Arrive at Wal-Mart at 4:30 CST. On Sunday. Superbowl Sunday. (I had forgotten about the game.) Fight my way through the crowd with the boys - who behaved as excellent as I have ever seen them. No crying, no fits, they were both just really good.  After getting everything, I remember that I need some Febreeze Noticeable refills. (The kind that plugs into the wall and is in a glass container) Put a 2 pack in the cart and head to the checkout. Jack picks up the package and starts chewing on it. I tell him "No, that's dirty" to which he replies by throwing it in the floor. I pick it up and throw it back in the cart. About halfway down the aisle, I notice a pungent smell. Look down and realize the air freshener has busted and is now leaking smelly oil all over EVERYTHING in my cart. Apples, oranges, canned drinks, chips, cereal - AND the oil is now causing all the paint on all the packages to come off. So, my cart is a big stinky streaky painted mess. I get the check out line and wait as the couple in front of me divides their cart into 5 separate transactions. Finally get to the belt, and start putting oily, stinky, dirty stuff on the belt. The cashier then starts full on wheezing - saying in between puffs on his inhaler, that he has asthma. He calls for help - which takes no less than 5 minutes to arrive - all the while I'm standing there holding up the line. I can just see the smell of the Febreeze wafting off me, the boys, and my cart. Finally get someone to check us out, pay and leave as fast as I can. Drive home with the front windows down and the heat cranked up. The boys thought this was hilarious and squealed in delight the entire way home. Get home, get the car unloaded and start putting the stinky oily groceries away - opening boxes and throwing away any packages that I can that have been saturated. Realize my apples and oranges are COVERED and proceed to soak them in the sink with dawn and water. Wash apples and oranges with a scrub brush. Finally get everything cleaned up as best as I can and realize I'm missing a bag. In my haste to get the heck outta Wal-Mart, I left it there. Call the store to see if it got turned it. It' hasn't, but the girl tells me to come back sometime, bring my receipt and they'll get me what I'm missing.

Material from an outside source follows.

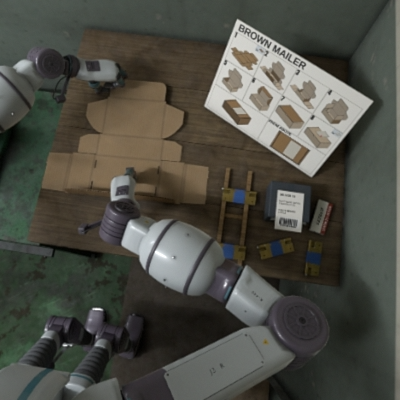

Cook dinner using the can of manwich because it was one of the cans with the most oil on it and I didn't want it to sit in my cabinet stinking up everything else.
Check laptop. Still kaput. Call Uncle Boo Tech Support (aka my brother-in-law) who tells me to bring it over. Take laptop to him and he takes everything apart, cleaning what we can with alcohol. Put keyboard back in. No change. BIL tells me to soak keyboard in distilled water, and dry it out for several days. If that doesn't work, buy a new keyboard (which thankfully, only run about $15)
I'm not sure I've ever been so excited for Monday.